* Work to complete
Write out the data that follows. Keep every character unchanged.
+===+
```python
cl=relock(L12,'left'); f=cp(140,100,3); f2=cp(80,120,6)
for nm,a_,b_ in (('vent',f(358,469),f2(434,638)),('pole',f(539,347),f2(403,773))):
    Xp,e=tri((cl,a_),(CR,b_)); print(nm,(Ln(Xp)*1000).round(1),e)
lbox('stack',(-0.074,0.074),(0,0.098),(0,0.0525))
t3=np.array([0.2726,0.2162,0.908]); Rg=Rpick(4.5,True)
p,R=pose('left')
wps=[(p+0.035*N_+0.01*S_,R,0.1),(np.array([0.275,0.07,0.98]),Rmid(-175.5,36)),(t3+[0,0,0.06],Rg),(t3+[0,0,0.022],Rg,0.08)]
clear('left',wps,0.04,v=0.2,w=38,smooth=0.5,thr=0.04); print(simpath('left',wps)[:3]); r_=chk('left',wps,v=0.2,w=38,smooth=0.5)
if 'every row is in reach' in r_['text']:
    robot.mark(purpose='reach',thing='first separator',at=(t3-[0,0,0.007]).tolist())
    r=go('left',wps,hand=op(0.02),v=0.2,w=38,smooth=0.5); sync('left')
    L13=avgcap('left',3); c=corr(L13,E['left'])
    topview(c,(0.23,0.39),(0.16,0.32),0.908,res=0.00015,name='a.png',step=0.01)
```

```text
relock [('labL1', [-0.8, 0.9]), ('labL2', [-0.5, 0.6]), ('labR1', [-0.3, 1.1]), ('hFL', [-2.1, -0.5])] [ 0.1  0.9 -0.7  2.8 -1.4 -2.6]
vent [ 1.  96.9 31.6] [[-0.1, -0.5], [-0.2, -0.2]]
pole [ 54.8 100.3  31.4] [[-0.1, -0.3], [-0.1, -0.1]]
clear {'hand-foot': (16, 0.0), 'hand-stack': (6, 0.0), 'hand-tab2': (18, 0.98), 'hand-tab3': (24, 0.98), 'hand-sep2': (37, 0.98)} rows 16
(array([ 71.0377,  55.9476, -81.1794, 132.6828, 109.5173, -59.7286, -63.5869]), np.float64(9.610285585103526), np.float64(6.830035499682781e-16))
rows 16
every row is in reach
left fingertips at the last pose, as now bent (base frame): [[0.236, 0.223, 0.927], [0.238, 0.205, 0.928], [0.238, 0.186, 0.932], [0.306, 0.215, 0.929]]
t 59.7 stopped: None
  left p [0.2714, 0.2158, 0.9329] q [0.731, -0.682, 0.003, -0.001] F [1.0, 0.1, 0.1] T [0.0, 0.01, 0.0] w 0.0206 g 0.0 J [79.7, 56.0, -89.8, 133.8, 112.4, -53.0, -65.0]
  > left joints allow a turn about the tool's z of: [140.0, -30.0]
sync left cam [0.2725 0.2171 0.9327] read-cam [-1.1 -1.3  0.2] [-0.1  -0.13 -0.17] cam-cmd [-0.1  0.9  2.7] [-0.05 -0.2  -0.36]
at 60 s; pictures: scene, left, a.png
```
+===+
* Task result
```python
cl=relock(L12,'left'); f=cp(140,100,3); f2=cp(80,120,6)
for nm,a_,b_ in (('vent',f(358,469),f2(434,638)),('pole',f(539,347),f2(403,773))):
    Xp,e=tri((cl,a_),(CR,b_)); print(nm,(Ln(Xp)*1000).round(1),e)
lbox('stack',(-0.074,0.074),(0,0.098),(0,0.0525))
t3=np.array([0.2726,0.2162,0.908]); Rg=Rpick(4.5,True)
p,R=pose('left')
wps=[(p+0.035*N_+0.01*S_,R,0.1),(np.array([0.275,0.07,0.98]),Rmid(-175.5,36)),(t3+[0,0,0.06],Rg),(t3+[0,0,0.022],Rg,0.08)]
clear('left',wps,0.04,v=0.2,w=38,smooth=0.5,thr=0.04); print(simpath('left',wps)[:3]); r_=chk('left',wps,v=0.2,w=38,smooth=0.5)
if 'every row is in reach' in r_['text']:
    robot.mark(purpose='reach',thing='first separator',at=(t3-[0,0,0.007]).tolist())
    r=go('left',wps,hand=op(0.02),v=0.2,w=38,smooth=0.5); sync('left')
    L13=avgcap('left',3); c=corr(L13,E['left'])
    topview(c,(0.23,0.39),(0.16,0.32),0.908,res=0.00015,name='a.png',step=0.01)
```

```text
relock [('labL1', [-0.8, 0.9]), ('labL2', [-0.5, 0.6]), ('labR1', [-0.3, 1.1]), ('hFL', [-2.1, -0.5])] [ 0.1  0.9 -0.7  2.8 -1.4 -2.6]
vent [ 1.  96.9 31.6] [[-0.1, -0.5], [-0.2, -0.2]]
pole [ 54.8 100.3  31.4] [[-0.1, -0.3], [-0.1, -0.1]]
clear {'hand-foot': (16, 0.0), 'hand-stack': (6, 0.0), 'hand-tab2': (18, 0.98), 'hand-tab3': (24, 0.98), 'hand-sep2': (37, 0.98)} rows 16
(array([ 71.0377,  55.9476, -81.1794, 132.6828, 109.5173, -59.7286, -63.5869]), np.float64(9.610285585103526), np.float64(6.830035499682781e-16))
rows 16
every row is in reach
left fingertips at the last pose, as now bent (base frame): [[0.236, 0.223, 0.927], [0.238, 0.205, 0.928], [0.238, 0.186, 0.932], [0.306, 0.215, 0.929]]
t 59.7 stopped: None
  left p [0.2714, 0.2158, 0.9329] q [0.731, -0.682, 0.003, -0.001] F [1.0, 0.1, 0.1] T [0.0, 0.01, 0.0] w 0.0206 g 0.0 J [79.7, 56.0, -89.8, 133.8, 112.4, -53.0, -65.0]
  > left joints allow a turn about the tool's z of: [140.0, -30.0]
sync left cam [0.2725 0.2171 0.9327] read-cam [-1.1 -1.3  0.2] [-0.1  -0.13 -0.17] cam-cmd [-0.1  0.9  2.7] [-0.05 -0.2  -0.36]
at 60 s; pictures: scene, left, a.png
```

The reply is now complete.